"Satreskrim Polres Karimun dan Polsek Meral beberapa waktu lalu menggagalkan keberangkatan 7 PMI non prosedural yang hendak berangkat dari Karimun ke Negara Malaysia dan Korea Selatan," kata Kapolres Karimun, AKBP Fadli Agus, Selasa (30/4/2024).
Fadli mengatakan ada tiga orang yang ditetapkan sebagai tersangka pada kasus tersebut. Mereka adalah M (31), D (29) dan A (56).
"Ada tiga orang tersangka yakni M, D dan A. Ketiganya ditangkap di lokasi dan waktu yang berbeda dengan dua laporan polisi," ujarnya.
Fadli pengungkapan kasus PMI ilegal pertama dilakukan oleh Polsek Meral, Karimun. Sebanyak 6 orang calon PMI ilegal dan 2 orang tekong kapal diamankan pada Jumat (26/4) di pelabuhan rakyat, Kecamatan Meral, Karimun.
"Sebanyak 6 orang calon PMI ini rencananya akan dibawa ke Pulau Assan oleh pelaku D dan A. Pulau tersebut berbatasan dengan selat Malaka. Nantinya disana para PMI akan dijemput oleh kapal lain untuk dibawa ke Malaysia," ujarnya.

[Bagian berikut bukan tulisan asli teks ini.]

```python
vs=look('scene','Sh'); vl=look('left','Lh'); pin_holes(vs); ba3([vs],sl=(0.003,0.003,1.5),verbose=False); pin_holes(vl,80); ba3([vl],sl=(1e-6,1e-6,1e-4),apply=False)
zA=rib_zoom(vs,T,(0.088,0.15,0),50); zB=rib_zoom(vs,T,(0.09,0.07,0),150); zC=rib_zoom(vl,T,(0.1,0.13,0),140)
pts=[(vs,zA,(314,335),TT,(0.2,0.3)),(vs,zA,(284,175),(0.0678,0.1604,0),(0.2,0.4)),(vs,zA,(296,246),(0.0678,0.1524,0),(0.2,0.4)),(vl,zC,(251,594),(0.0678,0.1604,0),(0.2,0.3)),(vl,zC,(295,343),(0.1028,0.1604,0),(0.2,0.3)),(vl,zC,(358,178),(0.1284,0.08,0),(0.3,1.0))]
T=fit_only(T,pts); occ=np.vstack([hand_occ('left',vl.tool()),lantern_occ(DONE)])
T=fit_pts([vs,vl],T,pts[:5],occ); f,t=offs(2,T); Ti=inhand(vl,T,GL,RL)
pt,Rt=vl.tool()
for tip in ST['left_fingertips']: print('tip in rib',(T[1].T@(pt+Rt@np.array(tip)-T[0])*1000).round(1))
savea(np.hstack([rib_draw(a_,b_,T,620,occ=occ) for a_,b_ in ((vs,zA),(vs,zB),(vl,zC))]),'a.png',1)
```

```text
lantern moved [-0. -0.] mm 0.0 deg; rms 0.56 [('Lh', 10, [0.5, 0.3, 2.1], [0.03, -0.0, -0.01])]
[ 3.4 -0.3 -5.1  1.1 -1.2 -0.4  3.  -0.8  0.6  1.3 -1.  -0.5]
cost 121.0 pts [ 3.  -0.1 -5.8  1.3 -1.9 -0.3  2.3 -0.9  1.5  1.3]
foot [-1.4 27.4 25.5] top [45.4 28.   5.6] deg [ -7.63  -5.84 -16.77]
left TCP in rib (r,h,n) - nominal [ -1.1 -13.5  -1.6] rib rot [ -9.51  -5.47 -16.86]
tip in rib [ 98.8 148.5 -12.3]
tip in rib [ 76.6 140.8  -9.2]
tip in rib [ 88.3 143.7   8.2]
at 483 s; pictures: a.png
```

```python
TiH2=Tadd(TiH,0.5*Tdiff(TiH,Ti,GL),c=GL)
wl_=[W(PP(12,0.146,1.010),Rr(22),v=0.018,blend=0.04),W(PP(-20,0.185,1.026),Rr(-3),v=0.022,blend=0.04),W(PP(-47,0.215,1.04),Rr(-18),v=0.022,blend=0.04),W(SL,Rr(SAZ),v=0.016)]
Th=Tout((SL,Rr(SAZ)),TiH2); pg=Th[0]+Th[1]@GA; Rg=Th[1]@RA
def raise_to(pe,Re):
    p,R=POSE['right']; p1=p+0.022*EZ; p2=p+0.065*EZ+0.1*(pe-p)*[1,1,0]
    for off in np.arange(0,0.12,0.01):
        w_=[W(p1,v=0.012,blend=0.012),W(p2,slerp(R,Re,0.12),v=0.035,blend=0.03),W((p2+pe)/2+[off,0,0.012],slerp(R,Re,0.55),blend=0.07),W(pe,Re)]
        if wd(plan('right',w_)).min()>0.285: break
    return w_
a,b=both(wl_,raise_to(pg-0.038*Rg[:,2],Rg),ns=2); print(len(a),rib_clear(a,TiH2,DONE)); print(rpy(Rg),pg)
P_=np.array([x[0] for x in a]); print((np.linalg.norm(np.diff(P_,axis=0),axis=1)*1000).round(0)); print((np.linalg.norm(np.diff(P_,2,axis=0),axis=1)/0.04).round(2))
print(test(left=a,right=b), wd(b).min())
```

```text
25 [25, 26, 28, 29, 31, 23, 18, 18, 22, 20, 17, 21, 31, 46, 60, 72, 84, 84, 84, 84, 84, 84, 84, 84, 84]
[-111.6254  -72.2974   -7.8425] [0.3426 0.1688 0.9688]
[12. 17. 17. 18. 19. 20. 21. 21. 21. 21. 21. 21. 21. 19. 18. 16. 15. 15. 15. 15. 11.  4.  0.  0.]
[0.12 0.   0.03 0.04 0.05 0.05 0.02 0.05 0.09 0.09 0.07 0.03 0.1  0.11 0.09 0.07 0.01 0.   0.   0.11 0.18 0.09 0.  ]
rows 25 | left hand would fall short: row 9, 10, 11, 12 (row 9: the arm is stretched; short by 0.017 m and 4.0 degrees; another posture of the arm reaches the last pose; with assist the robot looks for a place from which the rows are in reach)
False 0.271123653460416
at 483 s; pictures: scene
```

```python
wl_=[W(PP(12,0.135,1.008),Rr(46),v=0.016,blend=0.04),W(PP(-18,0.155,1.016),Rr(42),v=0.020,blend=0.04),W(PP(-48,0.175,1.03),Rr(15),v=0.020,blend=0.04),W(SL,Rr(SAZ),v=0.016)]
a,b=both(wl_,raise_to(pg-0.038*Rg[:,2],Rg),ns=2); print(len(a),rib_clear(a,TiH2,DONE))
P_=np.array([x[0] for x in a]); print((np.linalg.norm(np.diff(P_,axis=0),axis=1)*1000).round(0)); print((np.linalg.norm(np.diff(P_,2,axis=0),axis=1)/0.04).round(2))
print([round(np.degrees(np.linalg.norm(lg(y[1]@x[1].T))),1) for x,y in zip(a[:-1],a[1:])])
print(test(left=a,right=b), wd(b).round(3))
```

Hasil pemeriksaan polisi, D dan A merupakan tekong dan ABK kapal yang disuruh oleh pelaku L (DPO). Keduanya dijanjikan upah Rp 1,5 juta jika berhasil mengantarkan para PMI ilegal tersebut.
"Pengakuan D dan A mereka disuruh oleh oleh pelaku L yang masih dalam pengejaran. Keduanya dijanjikan upah Rp 1,5 juta," ujarnya.
Pengungkapan kedua dilakukan oleh Satreskrim Polres Karimun di Pelabuhan Internasional Karimun. Polisi mengamankan pelaku berinisial M dan satu orang calon PMI berinisial F yang hendak diberangkatkan ke Korea Selatan via Malaysia pada Sabtu (27/4).
"Calon PMI berinisial F asal Jawa Timur ini rencananya akan diberangkatkan ke Korea Selatan via Malaysia," ujarnya.
Hasil pemeriksaan polisi, diketahui calon PMI berinisial F itu untuk berangkat ke Korea Selatan via Malaysia harus mengeluarkan biaya Rp 35 juta. Uang tersebut diminta oleh M untuk biaya pengurusan.
"Tersangka berinisial M meminta uang untuk perjalanan atau ongkos sebesar Rp. 35 juta untuk pengurusan keberangkatan saudara F dari Surabaya hingga ke Korea Selatan," ujarnya.
Atas perbuatannya para pelaku yakni M, D dan A dijerat dengan Undang-undang Perlindungan Pekerja Migran. Ketiganya terancam hukuman maksimal 10 tahun penjara dan denda Rp 15 miliar.